Brücke ins Nirgendwo

Allerdings wurde in der Kongressanhörung auch ein zentrales Argument der Erdgasanbieter widerlegt. Diese verweisen gerne darauf, dass Gas bei der Verbrennung eine erheblich bessere CO2-Bilanz aufweise als etwa Erdöl oder gar Kohle. Dies gilt jedoch allenfalls für konventionell gefördertes Erdgas, das über Pipelines transportiert wird. Fracking hingegen setzt unkontrolliert große Mengen an klimaschädlichen Gasen frei, allen voran Methan. Die Klimabelastung durch Frackinggas liegt daher um ein Vielfaches höher als die Belastung durch traditionelle Brennstoffe wie Kohle und Erdöl.[9]

Ebendies sollten die G7-Staatschefs im Dezember auf der Pariser UN-Klimakonferenz bedenken, wenn sie tatsächlich einen Durchbruch bei der globalen Klimapolitik anstreben. Sollten sie aber – flankiert durch die Freihandelsabkommen TTIP, CETA und TPP – Exportlockerungen für durch Fracking gefördertes Erdöl und Erdgas aus Nordamerika beschließen, käme dies einem herben klimapolitischen Rückschlag gleich. Denn bei Fracking handelt es sich, so der amerikanische Umweltbiologe Robert Howarth, um eine „Brückentechnologie ins Nirgendwo“.[10] Das ist jedoch das Gegenteil dessen, was eine Welt braucht, der das Wasser in Bälde bis zum Halse steht.

 


[1] Vgl. European Commission, EU Energy in Figures. Statistical Pocketbook, Brüssel 2014.

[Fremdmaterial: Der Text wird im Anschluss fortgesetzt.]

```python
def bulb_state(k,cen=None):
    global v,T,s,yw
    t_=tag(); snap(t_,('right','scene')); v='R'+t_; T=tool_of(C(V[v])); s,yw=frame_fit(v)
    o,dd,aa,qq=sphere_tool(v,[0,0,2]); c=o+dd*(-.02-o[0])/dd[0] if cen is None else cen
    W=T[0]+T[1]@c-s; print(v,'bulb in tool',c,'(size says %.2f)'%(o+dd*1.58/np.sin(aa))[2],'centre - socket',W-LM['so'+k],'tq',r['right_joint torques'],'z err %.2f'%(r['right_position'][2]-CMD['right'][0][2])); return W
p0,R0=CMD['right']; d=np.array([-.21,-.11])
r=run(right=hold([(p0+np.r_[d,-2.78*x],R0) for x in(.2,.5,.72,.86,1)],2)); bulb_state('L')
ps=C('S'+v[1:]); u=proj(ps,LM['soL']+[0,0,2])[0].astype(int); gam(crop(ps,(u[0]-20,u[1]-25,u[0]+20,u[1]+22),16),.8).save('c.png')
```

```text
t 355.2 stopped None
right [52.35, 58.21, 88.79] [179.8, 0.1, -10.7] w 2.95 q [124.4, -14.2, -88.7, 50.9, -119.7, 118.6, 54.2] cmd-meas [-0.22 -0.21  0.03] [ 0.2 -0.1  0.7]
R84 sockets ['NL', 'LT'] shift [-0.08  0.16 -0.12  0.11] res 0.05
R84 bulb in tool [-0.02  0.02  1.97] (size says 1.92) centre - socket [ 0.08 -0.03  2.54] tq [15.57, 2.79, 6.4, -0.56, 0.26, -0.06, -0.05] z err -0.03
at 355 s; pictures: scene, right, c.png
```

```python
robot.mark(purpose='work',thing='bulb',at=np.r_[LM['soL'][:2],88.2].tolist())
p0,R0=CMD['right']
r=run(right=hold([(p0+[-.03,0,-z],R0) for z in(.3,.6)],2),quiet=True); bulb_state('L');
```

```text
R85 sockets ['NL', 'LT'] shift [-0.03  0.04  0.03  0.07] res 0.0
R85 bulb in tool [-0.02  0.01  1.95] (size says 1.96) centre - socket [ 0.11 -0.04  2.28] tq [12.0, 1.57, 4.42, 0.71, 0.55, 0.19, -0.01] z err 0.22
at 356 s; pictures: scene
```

[2] Spencer Dale, British Petroleum, Statistical Review of World Energy, London 2015.

[3] Vgl. „Bloomberg BNA“, 6.5.2014.

[4] Vgl. „The Wall Street Journal“, 17.5.2015.

[5] Department of Energy, Long Term Applications Received by DOE/FE to Export Domestically Produced LNG from the Lower-48 States, 3.3.2015.

[6] DG Trade, TTIP: non papers on raw materials and energy, Brüssel, 20.9.2013.

[7] Charles Ebinger, Heather L. Greenley, Energy Security Initiative at Brookings: Changing Markets. Economic Opportunities from Lifting the U.S. Ban on Crude Oil Exports, September 2014.

[8] U.S. Energy Information Administration, U.S. gasoline prices move with Brent rather than WTI crude oil, 3.11.2014.

[9] U.S. Energy Information Administration: Emissions in Greenhouse Gases in The U.S., Mar. 31, 2011. In diesem Aspekt sind sich alle Untersuchungen einig, umstritten ist nur, um wie viel höher die Klimabelastung durch die Fracking-Förderung liegt.

[10] Robert W. Howart, A bridge to nowhere: methane emissions and the greenhouse gas footprint of natural gas, Department of Ecology & Evolutionary Biology, Cornell University, Ithaca 2014.